Stress and materialistic way of life
In itself, stress is not necessarily bad. It is an inborn, natural self-defense mechanism that prepares us to defend ourselves in times of danger or competition (as in the case of examinations). It becomes harmful when people reach a point when they are overloaded and are unable to cope with demands on their attention, time and efforts. These can relate to finances, work, relationships and in Mauritius, overloading of the young minds for generations with excessive private tuitions. These children have grown up into young adults with more professional burdens which they cannot bear, triggering some sort of depression, or mental fatigue.
The crux of the matter is a life style based so much on a materialistic cultural mode. Man (including woman and children) has grown disconnected with nature on the outside and with his own inner self. Formerly, there were safety valves such as the joint families where there was a strong network of supportive members of the family and village community life.
Grandparents used to tell heroic stories of great heroes which nurtured and strengthened the growing mind. With the bursting of the joint family system and coming up of the one unit family and more and more single parent family unit, and accelerated pace of mundane professional life, these support networks have become fragilized. Fragilizing the individual adult as well as youngsters. Coupled with that, attitudes too towards elders have changed drastically. Respect and ethics seem to have gone with the winds. Grandparents and parents are more unwanted because of an egotistic way of life. Children close themselves like clams within their rooms. Left to themselves and their computers and mobiles, they are dangerously at the mercy of predators of all sorts.
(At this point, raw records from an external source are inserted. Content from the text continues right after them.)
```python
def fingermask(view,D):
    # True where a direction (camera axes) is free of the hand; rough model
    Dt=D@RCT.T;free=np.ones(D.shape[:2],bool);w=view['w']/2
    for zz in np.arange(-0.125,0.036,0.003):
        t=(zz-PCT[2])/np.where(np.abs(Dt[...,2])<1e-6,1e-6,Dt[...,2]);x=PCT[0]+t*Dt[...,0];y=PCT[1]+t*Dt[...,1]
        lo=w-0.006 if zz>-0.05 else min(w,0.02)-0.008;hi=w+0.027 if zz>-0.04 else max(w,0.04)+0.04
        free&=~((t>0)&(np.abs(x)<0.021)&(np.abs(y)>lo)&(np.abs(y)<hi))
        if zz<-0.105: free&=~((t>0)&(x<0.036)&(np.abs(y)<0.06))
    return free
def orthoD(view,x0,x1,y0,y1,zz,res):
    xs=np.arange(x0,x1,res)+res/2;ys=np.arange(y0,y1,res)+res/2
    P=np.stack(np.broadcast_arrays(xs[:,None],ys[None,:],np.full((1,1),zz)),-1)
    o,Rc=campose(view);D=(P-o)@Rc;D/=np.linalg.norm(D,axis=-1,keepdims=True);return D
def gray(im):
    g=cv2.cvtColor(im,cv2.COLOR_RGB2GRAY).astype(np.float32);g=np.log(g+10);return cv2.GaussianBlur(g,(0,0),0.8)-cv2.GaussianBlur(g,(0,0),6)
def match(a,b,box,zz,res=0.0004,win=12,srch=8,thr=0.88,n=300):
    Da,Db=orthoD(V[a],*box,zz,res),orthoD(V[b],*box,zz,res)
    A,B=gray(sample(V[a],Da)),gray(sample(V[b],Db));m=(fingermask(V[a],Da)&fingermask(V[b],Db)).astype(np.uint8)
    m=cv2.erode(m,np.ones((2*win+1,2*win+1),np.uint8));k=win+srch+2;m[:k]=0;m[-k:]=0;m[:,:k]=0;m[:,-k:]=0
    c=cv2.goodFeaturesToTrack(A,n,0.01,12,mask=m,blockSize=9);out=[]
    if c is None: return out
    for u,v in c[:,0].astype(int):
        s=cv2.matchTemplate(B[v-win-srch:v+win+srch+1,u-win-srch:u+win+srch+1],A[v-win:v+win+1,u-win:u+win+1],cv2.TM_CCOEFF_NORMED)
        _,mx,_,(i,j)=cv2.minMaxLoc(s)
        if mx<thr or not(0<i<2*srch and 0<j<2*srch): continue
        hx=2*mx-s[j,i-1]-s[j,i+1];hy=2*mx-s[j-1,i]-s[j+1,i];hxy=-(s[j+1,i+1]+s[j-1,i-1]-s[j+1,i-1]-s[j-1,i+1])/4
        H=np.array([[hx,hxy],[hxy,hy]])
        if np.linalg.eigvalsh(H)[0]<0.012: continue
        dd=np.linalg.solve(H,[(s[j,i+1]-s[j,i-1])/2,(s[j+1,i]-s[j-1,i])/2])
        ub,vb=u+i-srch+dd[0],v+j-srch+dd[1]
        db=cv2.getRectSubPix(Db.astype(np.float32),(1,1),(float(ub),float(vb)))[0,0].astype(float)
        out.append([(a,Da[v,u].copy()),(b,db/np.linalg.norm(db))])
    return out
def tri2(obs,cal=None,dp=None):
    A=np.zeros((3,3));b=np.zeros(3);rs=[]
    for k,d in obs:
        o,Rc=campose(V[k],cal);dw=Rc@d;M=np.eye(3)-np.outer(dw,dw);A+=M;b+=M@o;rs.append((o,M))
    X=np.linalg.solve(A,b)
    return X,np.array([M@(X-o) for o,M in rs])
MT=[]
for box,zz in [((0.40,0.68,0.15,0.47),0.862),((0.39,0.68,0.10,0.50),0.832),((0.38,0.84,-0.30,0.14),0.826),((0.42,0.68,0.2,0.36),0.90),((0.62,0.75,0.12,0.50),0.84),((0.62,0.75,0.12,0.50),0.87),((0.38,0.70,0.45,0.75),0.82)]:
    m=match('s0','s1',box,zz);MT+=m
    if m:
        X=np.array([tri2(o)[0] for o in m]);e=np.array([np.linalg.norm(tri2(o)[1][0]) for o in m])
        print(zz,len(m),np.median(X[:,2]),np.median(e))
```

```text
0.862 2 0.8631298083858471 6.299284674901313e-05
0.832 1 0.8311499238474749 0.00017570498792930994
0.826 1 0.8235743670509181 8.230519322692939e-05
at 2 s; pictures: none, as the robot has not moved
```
Arjuna the Despondent Hero
Depression is not a new malady or mental disorder. It gripped also one of the most well-known heroic figures of Hindu religious literature – the Great Arjuna of the Pandava dynasty. Faced with a fratricide dilemma in the great Mahabharata war where he saw himself face to face with his own kith and kins, Gurus, Sirs and grandfathers, mentors, he threw down his bow and arrows right on the battle field seized with a terrible despondency that seemed to paralyse him to the ground. He wanted to run away from his dharma – duty — to the Himalayas. It was then that Krishna Incarnated and as well as a relative and friend of Arjuna, filled him with Faith: Through 18 lessons on the different ways of practicing Yoga which suit each according to one’s temperament. He taught and armed Arjuna morally never to despair but to fight on as the soul is imperishable and Eternal. And that Greed and Injustice, malicious strategies and connivances have to be attacked frontally for Truth and Justice to prevail.
Marcus Aurelius
We must ultimately go back to the basics. Parents should spend more quality time with their children. At work, whether offshore or onshore, onboard or in board rooms, we should be able to withdraw from time to time to a little niche in our heart and to silence within the 24/7 hectic schedule of life we have created for ourselves. As Professor Robert S. Colter states quoting the stoic Roman Emperor (AD 161 – 180) Marcus Aurelius who was the most powerful man in the world of his time, meditated as he got out of bed and said:
“I am rising to do the work of a human being. Why then am I so irritable if I am going out to do what I was born to do and what I was brought into this world for. Or was I created for this to be in bed and warm myself under the bed clothes?”